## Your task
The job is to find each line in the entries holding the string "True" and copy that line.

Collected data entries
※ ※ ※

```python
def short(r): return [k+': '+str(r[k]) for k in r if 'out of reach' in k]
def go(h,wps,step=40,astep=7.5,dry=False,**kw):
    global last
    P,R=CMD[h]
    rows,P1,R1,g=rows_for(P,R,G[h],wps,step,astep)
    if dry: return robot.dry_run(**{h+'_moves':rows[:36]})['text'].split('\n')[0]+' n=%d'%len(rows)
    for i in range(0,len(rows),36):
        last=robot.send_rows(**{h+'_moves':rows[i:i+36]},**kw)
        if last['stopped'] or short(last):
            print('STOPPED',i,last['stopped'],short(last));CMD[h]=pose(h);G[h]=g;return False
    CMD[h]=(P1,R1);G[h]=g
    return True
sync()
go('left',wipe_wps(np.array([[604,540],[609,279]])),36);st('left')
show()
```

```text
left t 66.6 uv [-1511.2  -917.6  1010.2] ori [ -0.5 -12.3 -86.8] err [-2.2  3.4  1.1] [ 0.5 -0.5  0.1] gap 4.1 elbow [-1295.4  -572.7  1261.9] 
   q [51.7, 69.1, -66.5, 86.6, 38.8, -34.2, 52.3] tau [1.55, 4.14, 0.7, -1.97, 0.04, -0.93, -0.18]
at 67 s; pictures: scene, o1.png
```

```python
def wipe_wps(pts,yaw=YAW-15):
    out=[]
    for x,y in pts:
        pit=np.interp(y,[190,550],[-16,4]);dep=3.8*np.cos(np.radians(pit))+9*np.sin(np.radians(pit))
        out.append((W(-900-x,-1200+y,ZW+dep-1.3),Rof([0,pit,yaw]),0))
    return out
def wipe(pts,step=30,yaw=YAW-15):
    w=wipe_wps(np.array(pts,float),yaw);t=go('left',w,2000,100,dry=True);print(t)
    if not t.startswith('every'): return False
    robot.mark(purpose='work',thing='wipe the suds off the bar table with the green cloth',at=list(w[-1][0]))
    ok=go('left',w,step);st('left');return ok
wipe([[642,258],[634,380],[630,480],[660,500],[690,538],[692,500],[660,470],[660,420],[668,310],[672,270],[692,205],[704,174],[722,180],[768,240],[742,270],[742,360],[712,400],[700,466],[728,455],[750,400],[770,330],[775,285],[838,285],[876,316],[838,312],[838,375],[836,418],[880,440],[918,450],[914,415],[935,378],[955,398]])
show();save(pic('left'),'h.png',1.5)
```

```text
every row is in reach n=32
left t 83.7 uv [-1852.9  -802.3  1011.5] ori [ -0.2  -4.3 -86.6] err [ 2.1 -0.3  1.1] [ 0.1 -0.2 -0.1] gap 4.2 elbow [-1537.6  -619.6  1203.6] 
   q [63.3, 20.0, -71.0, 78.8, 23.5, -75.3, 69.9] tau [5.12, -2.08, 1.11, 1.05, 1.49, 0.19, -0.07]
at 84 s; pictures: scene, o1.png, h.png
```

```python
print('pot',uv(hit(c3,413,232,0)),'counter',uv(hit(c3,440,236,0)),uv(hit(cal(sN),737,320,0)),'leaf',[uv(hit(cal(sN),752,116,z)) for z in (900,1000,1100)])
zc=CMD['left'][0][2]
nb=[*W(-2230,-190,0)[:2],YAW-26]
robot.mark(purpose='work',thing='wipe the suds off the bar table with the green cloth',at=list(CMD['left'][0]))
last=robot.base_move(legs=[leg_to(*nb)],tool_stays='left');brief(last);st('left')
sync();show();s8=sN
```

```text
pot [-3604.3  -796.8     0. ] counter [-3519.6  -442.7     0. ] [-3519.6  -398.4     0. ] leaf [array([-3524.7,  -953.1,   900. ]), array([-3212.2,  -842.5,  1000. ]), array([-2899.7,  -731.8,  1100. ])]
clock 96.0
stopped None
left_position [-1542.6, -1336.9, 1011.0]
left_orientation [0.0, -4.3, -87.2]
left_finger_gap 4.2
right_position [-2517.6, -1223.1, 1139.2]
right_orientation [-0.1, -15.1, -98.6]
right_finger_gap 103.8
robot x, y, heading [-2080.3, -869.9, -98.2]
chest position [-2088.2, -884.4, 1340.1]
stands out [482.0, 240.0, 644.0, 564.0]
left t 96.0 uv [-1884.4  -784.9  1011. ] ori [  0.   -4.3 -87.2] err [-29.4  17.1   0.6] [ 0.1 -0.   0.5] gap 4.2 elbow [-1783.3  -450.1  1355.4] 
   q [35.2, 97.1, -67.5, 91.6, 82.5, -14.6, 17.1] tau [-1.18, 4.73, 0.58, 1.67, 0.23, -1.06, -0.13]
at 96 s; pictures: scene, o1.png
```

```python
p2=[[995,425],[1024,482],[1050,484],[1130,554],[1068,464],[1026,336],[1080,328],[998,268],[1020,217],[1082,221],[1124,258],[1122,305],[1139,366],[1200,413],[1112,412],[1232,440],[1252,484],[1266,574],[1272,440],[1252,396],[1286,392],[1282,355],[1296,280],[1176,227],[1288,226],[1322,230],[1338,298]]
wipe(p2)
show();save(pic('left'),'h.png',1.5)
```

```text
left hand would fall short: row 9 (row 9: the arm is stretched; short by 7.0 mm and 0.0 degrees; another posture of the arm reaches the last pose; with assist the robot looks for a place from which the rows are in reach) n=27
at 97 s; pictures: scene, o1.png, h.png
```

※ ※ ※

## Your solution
    return True
    w=wipe_wps(np.array(pts,float),yaw);t=go('left',w,2000,100,dry=True);print(t)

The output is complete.